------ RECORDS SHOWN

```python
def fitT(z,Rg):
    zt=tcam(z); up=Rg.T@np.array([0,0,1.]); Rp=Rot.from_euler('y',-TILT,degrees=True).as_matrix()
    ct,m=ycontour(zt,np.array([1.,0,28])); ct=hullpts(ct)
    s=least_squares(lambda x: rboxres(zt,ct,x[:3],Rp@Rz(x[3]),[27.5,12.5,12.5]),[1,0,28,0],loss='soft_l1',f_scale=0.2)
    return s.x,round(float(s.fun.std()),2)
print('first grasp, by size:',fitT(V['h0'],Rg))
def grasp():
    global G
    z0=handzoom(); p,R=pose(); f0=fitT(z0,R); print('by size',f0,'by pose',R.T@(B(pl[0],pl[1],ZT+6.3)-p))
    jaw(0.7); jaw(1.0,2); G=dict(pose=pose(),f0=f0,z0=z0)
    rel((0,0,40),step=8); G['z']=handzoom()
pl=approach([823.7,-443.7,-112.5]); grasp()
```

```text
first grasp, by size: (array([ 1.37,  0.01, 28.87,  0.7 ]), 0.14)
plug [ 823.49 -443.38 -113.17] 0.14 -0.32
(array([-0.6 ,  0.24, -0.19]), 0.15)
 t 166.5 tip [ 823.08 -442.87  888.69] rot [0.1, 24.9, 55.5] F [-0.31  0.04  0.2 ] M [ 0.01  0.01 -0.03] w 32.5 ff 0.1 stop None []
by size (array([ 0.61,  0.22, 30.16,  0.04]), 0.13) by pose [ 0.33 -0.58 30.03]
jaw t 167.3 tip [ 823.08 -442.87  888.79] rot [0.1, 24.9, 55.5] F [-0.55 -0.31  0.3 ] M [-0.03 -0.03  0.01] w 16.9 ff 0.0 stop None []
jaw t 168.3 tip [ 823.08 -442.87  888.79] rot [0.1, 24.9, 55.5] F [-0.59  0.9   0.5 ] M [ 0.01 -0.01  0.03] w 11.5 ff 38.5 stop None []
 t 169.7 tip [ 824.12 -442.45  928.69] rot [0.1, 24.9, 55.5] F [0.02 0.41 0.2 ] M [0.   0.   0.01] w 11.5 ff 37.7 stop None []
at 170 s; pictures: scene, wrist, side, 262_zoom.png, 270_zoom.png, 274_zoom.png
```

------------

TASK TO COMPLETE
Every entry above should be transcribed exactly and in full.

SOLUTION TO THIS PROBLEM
```python
def fitT(z,Rg):
    zt=tcam(z); up=Rg.T@np.array([0,0,1.]); Rp=Rot.from_euler('y',-TILT,degrees=True).as_matrix()
    ct,m=ycontour(zt,np.array([1.,0,28])); ct=hullpts(ct)
    s=least_squares(lambda x: rboxres(zt,ct,x[:3],Rp@Rz(x[3]),[27.5,12.5,12.5]),[1,0,28,0],loss='soft_l1',f_scale=0.2)
    return s.x,round(float(s.fun.std()),2)
print('first grasp, by size:',fitT(V['h0'],Rg))
def grasp():
    global G
    z0=handzoom(); p,R=pose(); f0=fitT(z0,R); print('by size',f0,'by pose',R.T@(B(pl[0],pl[1],ZT+6.3)-p))
    jaw(0.7); jaw(1.0,2); G=dict(pose=pose(),f0=f0,z0=z0)
    rel((0,0,40),step=8); G['z']=handzoom()
pl=approach([823.7,-443.7,-112.5]); grasp()
```

```text
first grasp, by size: (array([ 1.37,  0.01, 28.87,  0.7 ]), 0.14)
plug [ 823.49 -443.38 -113.17] 0.14 -0.32
(array([-0.6 ,  0.24, -0.19]), 0.15)
 t 166.5 tip [ 823.08 -442.87  888.69] rot [0.1, 24.9, 55.5] F [-0.31  0.04  0.2 ] M [ 0.01  0.01 -0.03] w 32.5 ff 0.1 stop None []
by size (array([ 0.61,  0.22, 30.16,  0.04]), 0.13) by pose [ 0.33 -0.58 30.03]
jaw t 167.3 tip [ 823.08 -442.87  888.79] rot [0.1, 24.9, 55.5] F [-0.55 -0.31  0.3 ] M [-0.03 -0.03  0.01] w 16.9 ff 0.0 stop None []
jaw t 168.3 tip [ 823.08 -442.87  888.79] rot [0.1, 24.9, 55.5] F [-0.59  0.9   0.5 ] M [ 0.01 -0.01  0.03] w 11.5 ff 38.5 stop None []
 t 169.7 tip [ 824.12 -442.45  928.69] rot [0.1, 24.9, 55.5] F [0.02 0.41 0.2 ] M [0.   0.   0.01] w 11.5 ff 37.7 stop None []
at 170 s; pictures: scene, wrist, side, 262_zoom.png, 270_zoom.png, 274_zoom.png
```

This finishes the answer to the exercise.